Oct 8 at 19:08, by bwDraco
...you're flooding the room with cat pictures.
Nov 27 at 3:35, by bwDraco
@Annaduh: Can you please not flood the room with cat pictures from the chatbot?
 
@bwDraco technically he isn't
well not the latter
Shouldn't you be ignoring them?
 
Clearly an attempt to bypass our cat filters.
Ignored.
 
12:52 AM
and left chat.se running all night on the beos haiku system
all's good
not really enough ram in my test box tho, the browser seems to eat most of the 512 I have in it
Its still seriously snappy for a random spinning rust drive
._.
cue someone writing a remote phone locking software for a smartwarch
hell, you could do it with a NFC ring I guess, and tasker
speaking of cats
 
Turns out the CPU cooler I bought is an excellent specimen
 
Can't wait till it arrives tomorrow
And I have to spend 2-3 hours dissasembling my system to the bones, again, just to fit it
Thankfully once fitted, swapping the fans only requires removing the power supply :-/
@JourneymanGeek But they're so cuuuuuuuuute
 
@Annaduh you can spread out the cattitude ;p
 
I still do have to decide whether to use the 120mm stock fan that comes with the cooler or my spare 140mm Thermaltake monster
 
1:04 AM
would the 140mm fit?
 
@JourneymanGeek Nobody had said anything for like half an hour before or after, so it's not like there's anything to spread the pussy between
@JourneymanGeek Yeah, it's one of those 140mm-blades-with-120mm-mounting-holes weird hybrids
 
ahh
I'd prefer the bigger fan
just cause
 
The 140mm is insanely loud at full speed, but basically silent at minimum PWM settings
Also all the reviews seem to say the cooler has stunning performance for something so silent, but it's held back by the stock fan being, well, siilent.
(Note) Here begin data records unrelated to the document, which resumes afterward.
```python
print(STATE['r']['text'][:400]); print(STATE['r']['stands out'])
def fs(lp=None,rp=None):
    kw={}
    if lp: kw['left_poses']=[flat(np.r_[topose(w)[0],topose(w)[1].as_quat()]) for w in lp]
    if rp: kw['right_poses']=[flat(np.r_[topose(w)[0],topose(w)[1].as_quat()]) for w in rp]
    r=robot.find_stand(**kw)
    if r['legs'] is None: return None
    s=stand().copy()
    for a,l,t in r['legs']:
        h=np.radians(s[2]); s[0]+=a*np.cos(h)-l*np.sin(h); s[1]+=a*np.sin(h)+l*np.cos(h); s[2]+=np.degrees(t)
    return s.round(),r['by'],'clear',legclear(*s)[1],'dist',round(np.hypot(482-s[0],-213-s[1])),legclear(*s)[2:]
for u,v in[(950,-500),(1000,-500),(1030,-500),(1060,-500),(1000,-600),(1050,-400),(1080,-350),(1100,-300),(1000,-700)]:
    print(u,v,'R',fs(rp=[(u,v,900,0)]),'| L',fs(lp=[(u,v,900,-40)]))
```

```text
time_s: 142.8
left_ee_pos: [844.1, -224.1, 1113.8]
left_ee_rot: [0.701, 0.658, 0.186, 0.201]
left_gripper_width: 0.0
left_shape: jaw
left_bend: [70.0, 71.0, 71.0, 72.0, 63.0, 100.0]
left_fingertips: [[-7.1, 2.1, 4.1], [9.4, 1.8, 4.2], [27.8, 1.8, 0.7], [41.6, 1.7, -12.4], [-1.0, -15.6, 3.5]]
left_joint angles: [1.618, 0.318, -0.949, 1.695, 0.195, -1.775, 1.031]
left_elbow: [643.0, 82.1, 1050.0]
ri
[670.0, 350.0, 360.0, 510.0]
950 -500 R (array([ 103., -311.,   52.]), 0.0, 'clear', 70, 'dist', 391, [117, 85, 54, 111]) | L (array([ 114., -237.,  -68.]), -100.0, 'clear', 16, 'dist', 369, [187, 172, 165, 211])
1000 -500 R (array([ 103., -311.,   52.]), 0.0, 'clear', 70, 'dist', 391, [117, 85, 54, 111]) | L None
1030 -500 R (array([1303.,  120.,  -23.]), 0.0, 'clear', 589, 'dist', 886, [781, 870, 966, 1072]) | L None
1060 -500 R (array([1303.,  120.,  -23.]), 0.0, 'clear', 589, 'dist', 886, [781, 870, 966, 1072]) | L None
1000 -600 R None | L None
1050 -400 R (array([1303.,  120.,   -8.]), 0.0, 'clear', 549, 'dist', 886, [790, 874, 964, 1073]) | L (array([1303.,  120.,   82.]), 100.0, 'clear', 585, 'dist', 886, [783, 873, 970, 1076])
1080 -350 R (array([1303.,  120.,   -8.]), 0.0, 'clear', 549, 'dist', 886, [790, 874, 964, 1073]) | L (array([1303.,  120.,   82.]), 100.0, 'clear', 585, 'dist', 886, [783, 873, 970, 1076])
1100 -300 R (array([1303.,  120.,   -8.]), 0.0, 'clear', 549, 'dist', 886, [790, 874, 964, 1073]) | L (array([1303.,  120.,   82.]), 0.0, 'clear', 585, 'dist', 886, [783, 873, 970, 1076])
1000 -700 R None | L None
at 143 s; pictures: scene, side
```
@JourneymanGeek I'd probably do too, but it's bright orange
 
1:07 AM
I have one of those maroon and tan noctuas in my otherwise murdered out case
 
I replaced the black Silverstone 120mm at the front of my new case with one of those - you can clearly see the bright orange through the front grille, and it's rather odd
@JourneymanGeek Ah the Noctua's
I've constantly wanted one, seen them so many times, but never actually got round to buying one.
 
funny story that
 
They make IP67/68? rated versions too that can work underwater!
 
My old desktop fan was noisy
so I went and saw one of them and went OOOOH
then it felt like a waste, so I stuck that in my current PC and used the old one from my current desktop to that.
 
Every time I look for a fan, heatsink, radiator, etc. the Noctua's always come near the top of my list because "ooh awesome" but never have actually been bought :-/
@JourneymanGeek Heh, I just found today I have a box of a dozen spare 80mm-120mm-140mm fans
About 4-6 each of different models of each size
Now I've discovered you can get just as much performance in an 11 litre mini-ITX case as you can in a 60+ litre E-ATX, I'm wondering to myself what the hell am I ever going to do with all these fans
When the biggest mini-ITX case can fit like a maximum of ... one
 
1:16 AM
lol
 
I might actually end up getting one of those Noctuas one day
Planning on getting one of those A4-SFX cases when they come out, and the maximum cooler height is like, the ultra-slim Noctua cooler
 
That's a rediculous case in the best way
 
You've heard of it? Or managed to figure out from just that picture? :-P
 
1:39 AM
@Annaduh the latter.
 
:-o
I want my phone back :-(
 
@allq: It seems this drive enclosure does not support UASP. I may have to periodically pull the drive out to get it trimmed on my hard drive dock.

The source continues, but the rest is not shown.